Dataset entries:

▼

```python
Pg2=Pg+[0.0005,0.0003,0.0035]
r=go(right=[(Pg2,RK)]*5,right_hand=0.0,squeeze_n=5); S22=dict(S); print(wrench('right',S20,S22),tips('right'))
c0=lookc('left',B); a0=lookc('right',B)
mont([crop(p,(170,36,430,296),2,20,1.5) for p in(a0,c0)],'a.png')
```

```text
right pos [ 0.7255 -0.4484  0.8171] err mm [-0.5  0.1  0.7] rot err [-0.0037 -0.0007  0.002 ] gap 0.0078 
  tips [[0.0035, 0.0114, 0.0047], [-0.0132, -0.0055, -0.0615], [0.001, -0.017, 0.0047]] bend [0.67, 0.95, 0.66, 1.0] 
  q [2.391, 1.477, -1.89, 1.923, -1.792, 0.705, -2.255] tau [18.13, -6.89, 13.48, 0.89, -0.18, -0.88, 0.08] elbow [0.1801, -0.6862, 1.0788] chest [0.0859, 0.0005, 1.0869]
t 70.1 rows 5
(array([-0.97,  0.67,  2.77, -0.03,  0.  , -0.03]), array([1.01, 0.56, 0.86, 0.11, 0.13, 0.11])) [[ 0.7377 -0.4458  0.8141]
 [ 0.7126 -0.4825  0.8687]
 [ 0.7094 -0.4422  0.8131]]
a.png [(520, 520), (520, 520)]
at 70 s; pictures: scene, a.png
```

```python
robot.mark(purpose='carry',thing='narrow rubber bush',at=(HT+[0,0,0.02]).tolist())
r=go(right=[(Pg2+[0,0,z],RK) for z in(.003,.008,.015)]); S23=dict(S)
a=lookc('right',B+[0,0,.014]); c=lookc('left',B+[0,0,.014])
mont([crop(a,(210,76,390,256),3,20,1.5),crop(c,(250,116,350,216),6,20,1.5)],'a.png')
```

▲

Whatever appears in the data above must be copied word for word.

```python
Pg2=Pg+[0.0005,0.0003,0.0035]
r=go(right=[(Pg2,RK)]*5,right_hand=0.0,squeeze_n=5); S22=dict(S); print(wrench('right',S20,S22),tips('right'))
c0=lookc('left',B); a0=lookc('right',B)
mont([crop(p,(170,36,430,296),2,20,1.5) for p in(a0,c0)],'a.png')
```

```text
right pos [ 0.7255 -0.4484  0.8171] err mm [-0.5  0.1  0.7] rot err [-0.0037 -0.0007  0.002 ] gap 0.0078 
  tips [[0.0035, 0.0114, 0.0047], [-0.0132, -0.0055, -0.0615], [0.001, -0.017, 0.0047]] bend [0.67, 0.95, 0.66, 1.0] 
  q [2.391, 1.477, -1.89, 1.923, -1.792, 0.705, -2.255] tau [18.13, -6.89, 13.48, 0.89, -0.18, -0.88, 0.08] elbow [0.1801, -0.6862, 1.0788] chest [0.0859, 0.0005, 1.0869]
t 70.1 rows 5
(array([-0.97,  0.67,  2.77, -0.03,  0.  , -0.03]), array([1.01, 0.56, 0.86, 0.11, 0.13, 0.11])) [[ 0.7377 -0.4458  0.8141]
 [ 0.7126 -0.4825  0.8687]
 [ 0.7094 -0.4422  0.8131]]
a.png [(520, 520), (520, 520)]
at 70 s; pictures: scene, a.png
```

```python
robot.mark(purpose='carry',thing='narrow rubber bush',at=(HT+[0,0,0.02]).tolist())
r=go(right=[(Pg2+[0,0,z],RK) for z in(.003,.008,.015)]); S23=dict(S)
a=lookc('right',B+[0,0,.014]); c=lookc('left',B+[0,0,.014])
mont([crop(a,(210,76,390,256),3,20,1.5),crop(c,(250,116,350,216),6,20,1.5)],'a.png')
```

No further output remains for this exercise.